Influence of dopants on the structure and catalytic features of the Cu/ZnO catalyst for dimethyl oxalate hydrogenation to ethylene glycol

Abstract

The Cu-M/ZnO catalysts (M = Zr4+, Al3+ and Mg2+) for dimethyl oxalate (DMO) selective hydrogenation to ethylene glycol (EG) were synthesized by the co-precipitation method. The properties of the as-synthesized catalysts were characterized by N2-physisorption, N2O-titration, XRD, H2-TPR, CO2-TPD, SEM, FT-IR and XPS. It was found that the Cu dispersion could be effectively promoted by the dopants incorporated in the Cu/ZnO catalyst. Particularly, a trace amount of Mg2+ and Al3+ dopants could significantly reinforce the chemical interaction between the Cu and ZnO phases by embedding into the ZnO lattice, while the Cu/ZrO2 interaction could be improved with the introduction of Zr4+. For DMO gas-phase hydrogenation, the EG yield of the Cu/ZnO catalyst increased from 75.0% to 85.0% and 90.0% in the presence of Zr4+ and Al3+ dopants, respectively. Particularly, the EG selectivity of Cu-Mg/ZnO catalyst reached up to 95.0% with DMO completely converted for more than 100 h.
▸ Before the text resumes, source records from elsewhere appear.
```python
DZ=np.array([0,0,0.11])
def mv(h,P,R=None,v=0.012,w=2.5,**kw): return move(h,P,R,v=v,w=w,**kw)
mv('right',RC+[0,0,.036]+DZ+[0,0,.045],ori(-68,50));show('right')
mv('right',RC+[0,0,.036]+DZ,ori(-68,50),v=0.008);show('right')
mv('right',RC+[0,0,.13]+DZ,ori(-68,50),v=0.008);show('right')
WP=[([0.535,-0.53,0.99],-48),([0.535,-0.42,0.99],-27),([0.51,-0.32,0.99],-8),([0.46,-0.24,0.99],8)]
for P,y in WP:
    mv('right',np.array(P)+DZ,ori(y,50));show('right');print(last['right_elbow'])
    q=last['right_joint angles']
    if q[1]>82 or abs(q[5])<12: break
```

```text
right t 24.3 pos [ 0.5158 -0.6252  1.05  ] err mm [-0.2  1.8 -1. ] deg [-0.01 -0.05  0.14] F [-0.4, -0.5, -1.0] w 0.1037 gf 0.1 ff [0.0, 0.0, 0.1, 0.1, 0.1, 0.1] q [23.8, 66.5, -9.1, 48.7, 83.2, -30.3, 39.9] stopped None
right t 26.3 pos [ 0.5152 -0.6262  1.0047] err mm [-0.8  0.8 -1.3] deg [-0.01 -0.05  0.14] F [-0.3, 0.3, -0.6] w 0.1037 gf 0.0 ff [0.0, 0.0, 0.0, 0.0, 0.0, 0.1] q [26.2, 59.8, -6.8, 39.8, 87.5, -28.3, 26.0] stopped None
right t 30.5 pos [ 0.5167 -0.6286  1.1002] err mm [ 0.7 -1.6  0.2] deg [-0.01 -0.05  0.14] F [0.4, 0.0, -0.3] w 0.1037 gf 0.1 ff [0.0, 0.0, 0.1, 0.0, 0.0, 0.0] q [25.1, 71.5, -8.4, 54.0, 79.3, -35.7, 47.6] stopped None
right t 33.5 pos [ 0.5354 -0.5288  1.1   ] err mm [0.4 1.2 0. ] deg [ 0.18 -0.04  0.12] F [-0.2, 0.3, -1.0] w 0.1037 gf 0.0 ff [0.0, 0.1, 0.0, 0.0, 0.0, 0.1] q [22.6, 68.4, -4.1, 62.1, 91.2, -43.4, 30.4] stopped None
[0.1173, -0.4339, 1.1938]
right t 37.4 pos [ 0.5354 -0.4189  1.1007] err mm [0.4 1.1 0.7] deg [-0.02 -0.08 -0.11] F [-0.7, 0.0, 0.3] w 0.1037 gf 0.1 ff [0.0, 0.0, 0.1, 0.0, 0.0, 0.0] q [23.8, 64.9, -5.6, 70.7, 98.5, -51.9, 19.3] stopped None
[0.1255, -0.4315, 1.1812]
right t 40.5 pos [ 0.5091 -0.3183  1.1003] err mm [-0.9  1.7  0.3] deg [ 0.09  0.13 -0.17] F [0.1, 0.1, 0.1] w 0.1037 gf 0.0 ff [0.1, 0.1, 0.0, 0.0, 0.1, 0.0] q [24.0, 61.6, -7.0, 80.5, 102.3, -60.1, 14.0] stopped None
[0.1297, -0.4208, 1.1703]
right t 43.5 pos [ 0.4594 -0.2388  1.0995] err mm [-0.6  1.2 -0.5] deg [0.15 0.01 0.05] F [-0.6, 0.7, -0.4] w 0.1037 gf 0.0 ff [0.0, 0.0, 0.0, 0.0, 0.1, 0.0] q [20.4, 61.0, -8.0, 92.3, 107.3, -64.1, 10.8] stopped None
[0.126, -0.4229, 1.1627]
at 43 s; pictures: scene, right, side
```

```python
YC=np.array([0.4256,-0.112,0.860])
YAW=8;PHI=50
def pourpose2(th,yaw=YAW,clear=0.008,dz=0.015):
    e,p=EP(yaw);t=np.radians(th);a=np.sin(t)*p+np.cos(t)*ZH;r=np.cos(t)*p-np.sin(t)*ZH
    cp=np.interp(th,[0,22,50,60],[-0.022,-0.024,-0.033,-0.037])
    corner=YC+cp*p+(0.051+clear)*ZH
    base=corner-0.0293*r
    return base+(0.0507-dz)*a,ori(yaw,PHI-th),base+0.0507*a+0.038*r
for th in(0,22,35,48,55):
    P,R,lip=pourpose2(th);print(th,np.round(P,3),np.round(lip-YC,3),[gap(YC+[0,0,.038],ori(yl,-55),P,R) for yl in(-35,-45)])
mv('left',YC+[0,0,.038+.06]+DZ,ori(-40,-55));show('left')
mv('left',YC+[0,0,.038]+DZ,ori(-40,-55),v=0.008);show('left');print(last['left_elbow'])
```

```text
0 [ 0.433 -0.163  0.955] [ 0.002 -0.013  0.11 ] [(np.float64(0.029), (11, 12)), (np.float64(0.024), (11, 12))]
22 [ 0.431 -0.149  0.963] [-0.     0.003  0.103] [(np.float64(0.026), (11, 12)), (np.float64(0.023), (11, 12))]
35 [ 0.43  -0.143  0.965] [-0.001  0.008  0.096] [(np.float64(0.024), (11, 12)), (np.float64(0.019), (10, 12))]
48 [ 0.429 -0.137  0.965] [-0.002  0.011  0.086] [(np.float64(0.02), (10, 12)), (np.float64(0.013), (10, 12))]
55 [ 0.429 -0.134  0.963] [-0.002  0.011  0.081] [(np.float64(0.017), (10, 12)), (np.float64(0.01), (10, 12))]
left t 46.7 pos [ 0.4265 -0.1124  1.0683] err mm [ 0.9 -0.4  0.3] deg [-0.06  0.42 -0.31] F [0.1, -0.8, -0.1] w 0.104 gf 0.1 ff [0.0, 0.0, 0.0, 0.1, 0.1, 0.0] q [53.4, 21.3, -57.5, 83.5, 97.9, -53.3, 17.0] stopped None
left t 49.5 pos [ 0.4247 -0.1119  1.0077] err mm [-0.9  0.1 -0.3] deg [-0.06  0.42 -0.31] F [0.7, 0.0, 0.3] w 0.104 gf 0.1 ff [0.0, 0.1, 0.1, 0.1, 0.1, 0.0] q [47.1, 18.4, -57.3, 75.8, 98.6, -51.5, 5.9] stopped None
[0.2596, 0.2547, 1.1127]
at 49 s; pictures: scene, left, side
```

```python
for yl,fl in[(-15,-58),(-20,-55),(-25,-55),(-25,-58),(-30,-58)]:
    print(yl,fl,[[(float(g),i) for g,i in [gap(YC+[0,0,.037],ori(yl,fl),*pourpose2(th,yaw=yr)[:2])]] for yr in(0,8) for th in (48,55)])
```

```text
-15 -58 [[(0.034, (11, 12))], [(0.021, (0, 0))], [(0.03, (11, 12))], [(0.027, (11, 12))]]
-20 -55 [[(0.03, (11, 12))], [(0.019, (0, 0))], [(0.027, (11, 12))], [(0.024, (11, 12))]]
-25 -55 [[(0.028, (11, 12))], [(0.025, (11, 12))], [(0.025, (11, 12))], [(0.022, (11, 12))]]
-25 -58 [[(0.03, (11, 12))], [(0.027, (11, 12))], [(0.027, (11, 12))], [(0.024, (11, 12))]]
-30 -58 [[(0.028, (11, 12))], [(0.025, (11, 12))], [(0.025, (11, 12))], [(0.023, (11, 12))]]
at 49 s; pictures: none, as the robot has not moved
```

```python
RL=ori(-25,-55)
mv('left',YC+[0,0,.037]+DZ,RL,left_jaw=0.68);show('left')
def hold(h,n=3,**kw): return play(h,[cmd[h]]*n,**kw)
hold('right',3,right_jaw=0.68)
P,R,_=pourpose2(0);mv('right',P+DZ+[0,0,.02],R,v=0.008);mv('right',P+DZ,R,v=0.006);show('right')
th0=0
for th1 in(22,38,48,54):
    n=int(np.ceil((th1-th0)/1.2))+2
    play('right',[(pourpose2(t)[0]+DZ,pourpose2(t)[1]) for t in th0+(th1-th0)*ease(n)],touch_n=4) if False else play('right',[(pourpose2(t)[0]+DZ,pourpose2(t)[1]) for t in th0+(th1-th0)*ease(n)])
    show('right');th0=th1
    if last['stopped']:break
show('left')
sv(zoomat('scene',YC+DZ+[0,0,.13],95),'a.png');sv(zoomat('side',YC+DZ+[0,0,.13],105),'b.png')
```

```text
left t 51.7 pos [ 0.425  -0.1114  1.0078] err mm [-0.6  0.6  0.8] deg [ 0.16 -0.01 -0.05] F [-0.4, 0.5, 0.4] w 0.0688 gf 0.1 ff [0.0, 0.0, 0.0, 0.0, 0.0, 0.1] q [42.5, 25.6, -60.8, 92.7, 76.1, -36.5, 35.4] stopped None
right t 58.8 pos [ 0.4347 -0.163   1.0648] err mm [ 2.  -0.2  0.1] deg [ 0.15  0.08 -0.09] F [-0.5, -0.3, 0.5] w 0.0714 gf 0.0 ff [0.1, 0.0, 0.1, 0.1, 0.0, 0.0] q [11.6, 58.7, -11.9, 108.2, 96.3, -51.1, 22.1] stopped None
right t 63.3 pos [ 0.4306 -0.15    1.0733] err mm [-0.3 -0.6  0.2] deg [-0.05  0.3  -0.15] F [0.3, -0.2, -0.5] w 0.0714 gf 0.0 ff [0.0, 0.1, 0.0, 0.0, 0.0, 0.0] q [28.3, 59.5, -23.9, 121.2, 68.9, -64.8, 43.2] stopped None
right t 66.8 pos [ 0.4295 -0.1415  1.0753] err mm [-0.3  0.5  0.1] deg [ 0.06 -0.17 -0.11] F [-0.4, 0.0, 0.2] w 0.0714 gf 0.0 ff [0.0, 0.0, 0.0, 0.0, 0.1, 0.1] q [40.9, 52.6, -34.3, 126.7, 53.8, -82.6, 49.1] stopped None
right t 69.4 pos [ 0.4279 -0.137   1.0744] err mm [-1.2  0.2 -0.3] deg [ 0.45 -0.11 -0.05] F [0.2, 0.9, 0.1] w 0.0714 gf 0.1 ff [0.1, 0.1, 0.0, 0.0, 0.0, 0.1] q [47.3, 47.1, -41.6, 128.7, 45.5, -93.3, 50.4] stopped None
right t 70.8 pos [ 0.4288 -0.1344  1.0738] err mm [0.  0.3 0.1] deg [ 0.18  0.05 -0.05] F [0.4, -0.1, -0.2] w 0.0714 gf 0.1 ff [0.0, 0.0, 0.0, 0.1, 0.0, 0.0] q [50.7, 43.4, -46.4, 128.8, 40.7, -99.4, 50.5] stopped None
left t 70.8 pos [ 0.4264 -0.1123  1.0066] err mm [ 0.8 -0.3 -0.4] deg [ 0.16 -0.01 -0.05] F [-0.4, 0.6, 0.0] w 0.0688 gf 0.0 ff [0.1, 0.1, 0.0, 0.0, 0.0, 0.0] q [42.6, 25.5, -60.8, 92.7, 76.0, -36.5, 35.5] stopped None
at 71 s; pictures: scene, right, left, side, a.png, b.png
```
The correlation between the catalytic behavior and physicochemical features of the Cu/ZnO based catalysts suggested that the surface Cu+ sites was vital for the catalytic behavior with adequate Cu0 sites. Additionally, the strengthened Cu/oxide interaction favored the outstanding stability of the Cu-Zr/ZnO and Cu-Mg/ZnO catalyst for DMO hydrogenation.